A set of film strips almost exactly 200 kilometers long is how we’ll share amazing technical wonders such as Bitcoin and Netflix with civilizations 1,000 years from now, at least in a scenario envisioned by GitHub after depositing 21 terabytes of “preserved” open-source software in Svalbard’s Arctic World Archive.

The deposit in the archive inside Mine 3 that opened in 2017 and stores specialized digital filmstrips with everything from manuscripts from the Vatican Library to art by master artists of all eras occurred months later than planned due to restrictions imposed by the COVID-19 pandemic. But the reopening of Norway’s and Svalbard’s borders to many European countries this week allowed two pallets open-source code transferred to film to be shipped and placed in the mine on a mountainside several hundred meters from the Svalbard Global Seed Vault.
“Over the last several months, our archive partners Piql, wrote 21TB of repository data to 186 reels of piqlFilm (digital photosensitive archival film),” wrote Julia Metcalf, GitHub’s director of strategic programs, in a post on the company’s official blog Thursday. “Our original plan was for our team to fly to Norway and personally escort the world’s open source code to the Arctic, but as the world continues to endure a global pandemic, we had to adjust our plans. We stayed in close contact with our partners, waiting for the time when it was safe for them to travel to Svalbard. We’re happy to report that the code was successfully deposited in the Arctic Code Vault on July 8, 2020.”

The deposit includes code submitted to GitHub as of Feb. 1 of this year.
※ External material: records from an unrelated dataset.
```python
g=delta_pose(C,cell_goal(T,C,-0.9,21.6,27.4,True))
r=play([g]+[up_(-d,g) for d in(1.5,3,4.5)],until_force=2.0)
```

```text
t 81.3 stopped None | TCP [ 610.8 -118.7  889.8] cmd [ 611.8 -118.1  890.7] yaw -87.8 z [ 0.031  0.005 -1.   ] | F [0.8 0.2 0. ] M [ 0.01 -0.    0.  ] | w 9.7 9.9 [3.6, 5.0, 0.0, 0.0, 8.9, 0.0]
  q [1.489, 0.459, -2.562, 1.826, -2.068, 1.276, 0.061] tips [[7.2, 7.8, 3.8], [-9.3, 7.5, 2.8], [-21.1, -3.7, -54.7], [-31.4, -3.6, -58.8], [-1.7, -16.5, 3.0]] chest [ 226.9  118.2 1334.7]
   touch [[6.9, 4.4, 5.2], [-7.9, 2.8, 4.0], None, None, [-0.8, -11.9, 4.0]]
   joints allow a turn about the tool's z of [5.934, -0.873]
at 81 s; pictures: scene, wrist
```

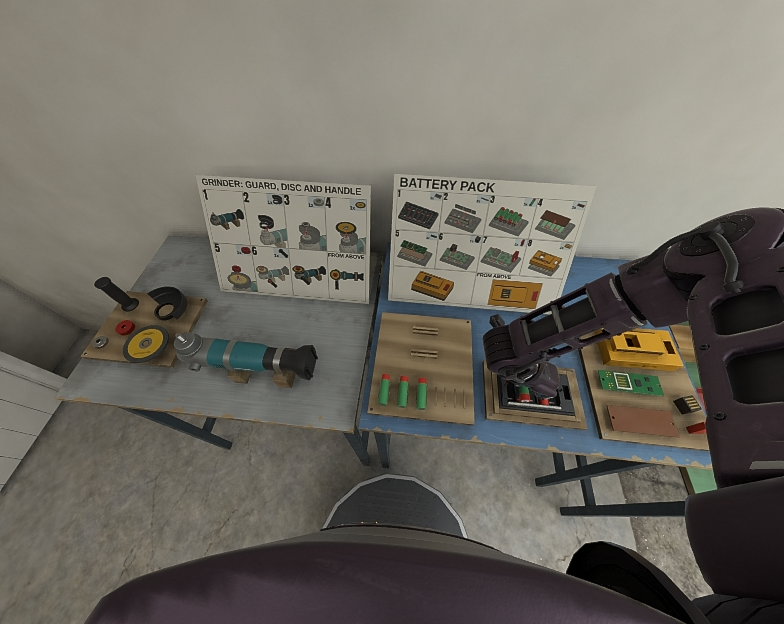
Github, in a separate post detailing its software preservation efforts, listed 40 “top projects” whose code now part of its archive deposit, including key parts of Microsoft, Facebook, WordPress, online applications, and programming languages and operating systems.
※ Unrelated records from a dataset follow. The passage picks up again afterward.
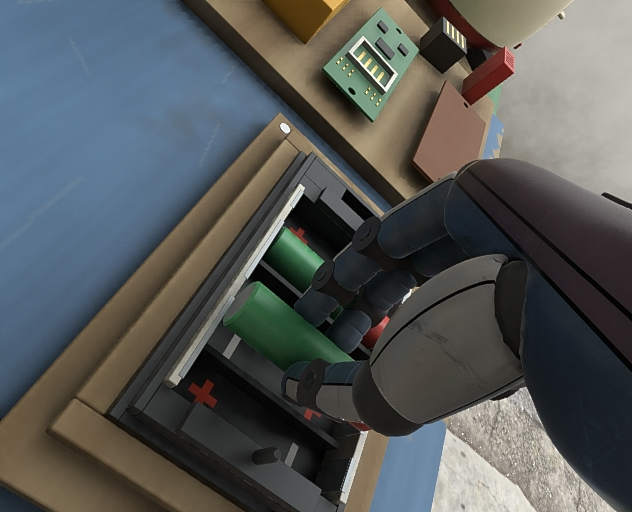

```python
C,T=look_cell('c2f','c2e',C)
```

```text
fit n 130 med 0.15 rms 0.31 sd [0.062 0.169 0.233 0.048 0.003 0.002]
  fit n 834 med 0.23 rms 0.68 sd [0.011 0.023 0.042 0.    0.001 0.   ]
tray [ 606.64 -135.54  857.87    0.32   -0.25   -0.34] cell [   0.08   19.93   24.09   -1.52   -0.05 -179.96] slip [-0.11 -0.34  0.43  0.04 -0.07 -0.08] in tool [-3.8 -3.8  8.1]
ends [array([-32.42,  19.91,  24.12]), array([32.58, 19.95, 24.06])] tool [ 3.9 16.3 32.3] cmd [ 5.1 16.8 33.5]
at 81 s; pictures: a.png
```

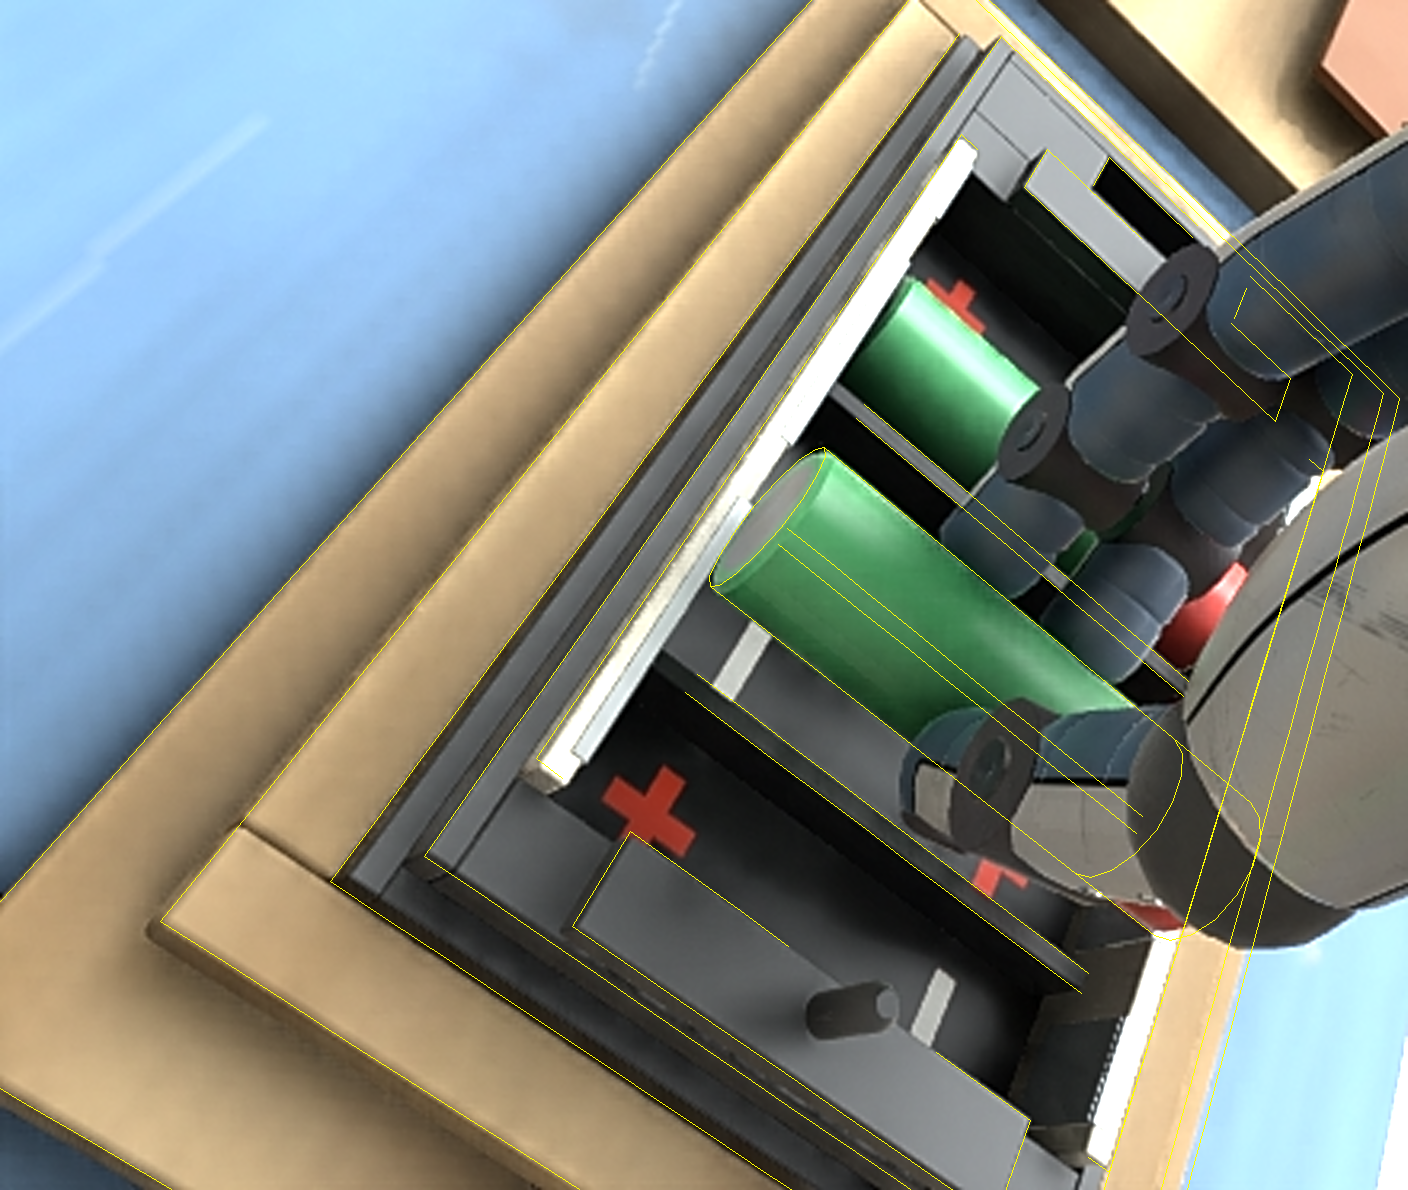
While technology to read data will obviously be different 1,000 years from now (heck, even five years ago, as any fan of DVDs knows), each reel of GotHub film includes a “read-me” guide explaining the purpose and technical details of the software.
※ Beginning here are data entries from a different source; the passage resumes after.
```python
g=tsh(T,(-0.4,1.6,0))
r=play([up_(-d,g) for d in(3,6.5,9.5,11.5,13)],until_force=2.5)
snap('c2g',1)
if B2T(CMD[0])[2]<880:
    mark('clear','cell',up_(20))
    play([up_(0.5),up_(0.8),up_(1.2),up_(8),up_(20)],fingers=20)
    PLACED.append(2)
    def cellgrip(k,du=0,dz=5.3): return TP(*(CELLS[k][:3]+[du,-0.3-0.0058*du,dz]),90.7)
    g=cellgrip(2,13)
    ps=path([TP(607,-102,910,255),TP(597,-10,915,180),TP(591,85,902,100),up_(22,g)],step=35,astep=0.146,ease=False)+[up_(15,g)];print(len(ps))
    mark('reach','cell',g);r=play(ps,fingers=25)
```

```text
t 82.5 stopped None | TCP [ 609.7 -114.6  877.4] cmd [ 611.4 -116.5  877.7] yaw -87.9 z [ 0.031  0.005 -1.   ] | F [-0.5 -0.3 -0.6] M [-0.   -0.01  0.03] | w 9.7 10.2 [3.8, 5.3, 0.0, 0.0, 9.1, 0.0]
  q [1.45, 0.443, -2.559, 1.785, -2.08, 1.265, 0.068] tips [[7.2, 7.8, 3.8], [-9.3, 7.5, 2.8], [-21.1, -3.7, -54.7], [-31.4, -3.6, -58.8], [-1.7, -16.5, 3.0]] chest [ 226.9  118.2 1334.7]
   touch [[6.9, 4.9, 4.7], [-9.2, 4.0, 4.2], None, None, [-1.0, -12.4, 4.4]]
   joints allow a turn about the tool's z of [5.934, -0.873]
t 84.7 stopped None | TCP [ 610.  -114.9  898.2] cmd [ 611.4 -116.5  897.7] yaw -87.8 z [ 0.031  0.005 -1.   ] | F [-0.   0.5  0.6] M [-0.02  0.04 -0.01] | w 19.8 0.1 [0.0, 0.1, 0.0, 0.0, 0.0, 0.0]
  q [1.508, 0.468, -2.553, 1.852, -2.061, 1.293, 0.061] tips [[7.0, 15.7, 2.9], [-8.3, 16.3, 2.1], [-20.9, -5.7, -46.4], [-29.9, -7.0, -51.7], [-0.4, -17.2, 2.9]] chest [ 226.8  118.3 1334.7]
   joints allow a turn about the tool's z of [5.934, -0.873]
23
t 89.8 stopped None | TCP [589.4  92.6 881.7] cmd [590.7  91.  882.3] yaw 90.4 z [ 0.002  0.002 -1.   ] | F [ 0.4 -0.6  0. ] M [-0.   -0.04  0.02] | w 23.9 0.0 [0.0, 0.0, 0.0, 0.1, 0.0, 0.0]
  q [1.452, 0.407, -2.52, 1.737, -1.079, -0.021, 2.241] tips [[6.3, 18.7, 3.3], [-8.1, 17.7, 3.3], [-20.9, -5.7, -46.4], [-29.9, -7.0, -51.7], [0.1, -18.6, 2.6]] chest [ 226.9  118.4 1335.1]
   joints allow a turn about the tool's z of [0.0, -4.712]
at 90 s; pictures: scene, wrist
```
But while preserving data in all forms is generally hailed as a positive goal, even if Piql’s digital film approach is seen as a somewhat eccentric project among the many long-term formats being used and tested, it seems keeping the work of coders dedicated to the concept of open-source software for the modern world is prompting at least one questioning voice.
Dan Maloney, a contributor at the website Hackday, wrote in a Sunday post titled “Svalbard,” which focuses mostly on hackers who might be interested in signing up for the U.S. military’s first-ever “bug bounty program,” raised a somewhat alarmist warning for those who do.

“If you can’t stand the idea that future archaeologists may someday pore over your code in an attempt to understand the digital lives of their long-dead forebears, then you might want to skip this story about how GitHub shipped 21 terabytes of open-source code to cold storage,” he wrote. “The destination for the data, contained on reels of archive film and shipped on two pallets, is the world’s long-term memory: the Artic World Archive on the island of Svalbard. Perhaps better known for the Svalbard Seed Vault, where the genetic diversity of the world’s plants is stored, the Artic Code Vault is in a nearby abandoned coal mine and set deep within the permafrost.”
“The rationale for making the effort to preserve code makes for some interesting reading, but we can’t help but feel that like the graffitists of Pompeii, if we’d known someone would be reading this stuff in a thousand years, we might have edited out a few things.”